Alan Feduccia, biology professor at the University of North Carolina, Chapel Hill, studied the Scansoriopteryx fossil. What he found was something more birdlike than dinosaur-like.

"It’s just not a dinosaur. In other words, there’s not anything about this creature that allows classifying it as a dinosaur," he said.

His study, with co-author Stephen Czerkas and published in The Journal of Ornithology, points out several birdlike features, particularly the foot.

"It has a perching foot, in which the first toe is rotated to the rear, and this is, of course, a perching foot so we know that it was a perching animal,” Feduccia explained.

Even its hip joint, he points out, does not appear to be built for walking like a therapod dinosaur would.

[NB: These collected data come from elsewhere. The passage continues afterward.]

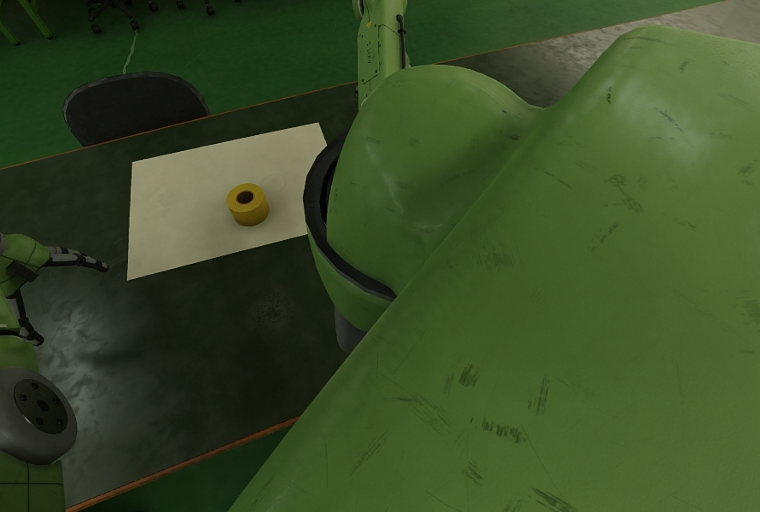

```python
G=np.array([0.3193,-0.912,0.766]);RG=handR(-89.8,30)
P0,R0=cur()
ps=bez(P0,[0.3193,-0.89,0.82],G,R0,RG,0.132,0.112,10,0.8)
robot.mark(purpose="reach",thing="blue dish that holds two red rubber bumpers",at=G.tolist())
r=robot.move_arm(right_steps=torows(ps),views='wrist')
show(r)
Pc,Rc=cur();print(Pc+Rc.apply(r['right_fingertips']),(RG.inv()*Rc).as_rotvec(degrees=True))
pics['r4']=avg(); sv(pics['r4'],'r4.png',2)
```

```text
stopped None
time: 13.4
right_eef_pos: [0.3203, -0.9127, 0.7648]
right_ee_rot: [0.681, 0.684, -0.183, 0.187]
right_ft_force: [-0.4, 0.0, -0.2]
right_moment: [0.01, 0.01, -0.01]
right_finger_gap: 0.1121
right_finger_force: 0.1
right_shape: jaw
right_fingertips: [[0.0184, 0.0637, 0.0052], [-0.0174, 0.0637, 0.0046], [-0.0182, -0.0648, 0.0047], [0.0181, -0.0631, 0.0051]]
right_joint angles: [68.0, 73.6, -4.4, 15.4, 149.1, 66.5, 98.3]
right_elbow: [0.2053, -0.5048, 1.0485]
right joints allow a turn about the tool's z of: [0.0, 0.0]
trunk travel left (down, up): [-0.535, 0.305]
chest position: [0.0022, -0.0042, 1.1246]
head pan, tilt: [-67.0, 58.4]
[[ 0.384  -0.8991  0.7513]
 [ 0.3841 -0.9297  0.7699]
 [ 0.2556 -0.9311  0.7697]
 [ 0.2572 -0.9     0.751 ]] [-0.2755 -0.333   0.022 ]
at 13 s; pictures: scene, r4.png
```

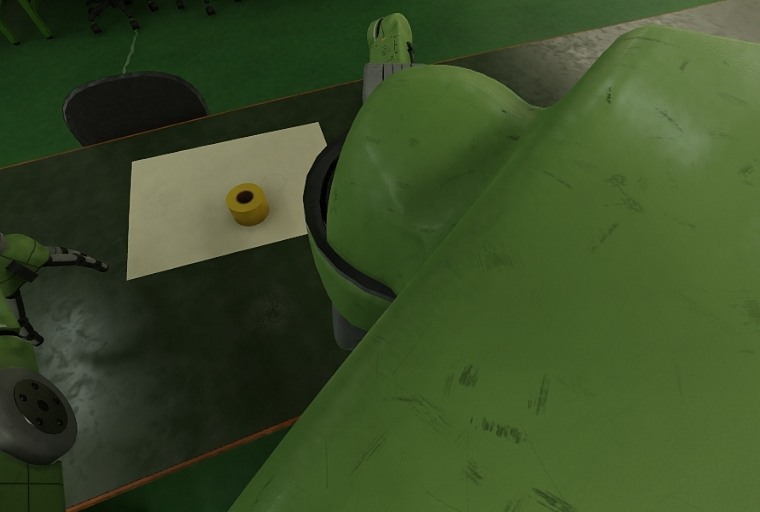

The evidence, Feduccia says, only adds to the idea that birds did not evolve from ground-dwelling dinosaurs, but from tree-climbing ancestors. It's much easier to take to the air by gliding down from trees, like flying squirrels or gliding possums do. Even bats, that actually fly, do not routinely take off from the ground.

“Every group of flying vertebrates, regardless of the order they come from, all evolved from the trees down," he said. "It’s the simplest mechanism.”

Feduccia notes that Scansoriopteryx defines a new class of creatures completely separate from the dinosaurs and expands our understanding of some of the earliest life forms on earth.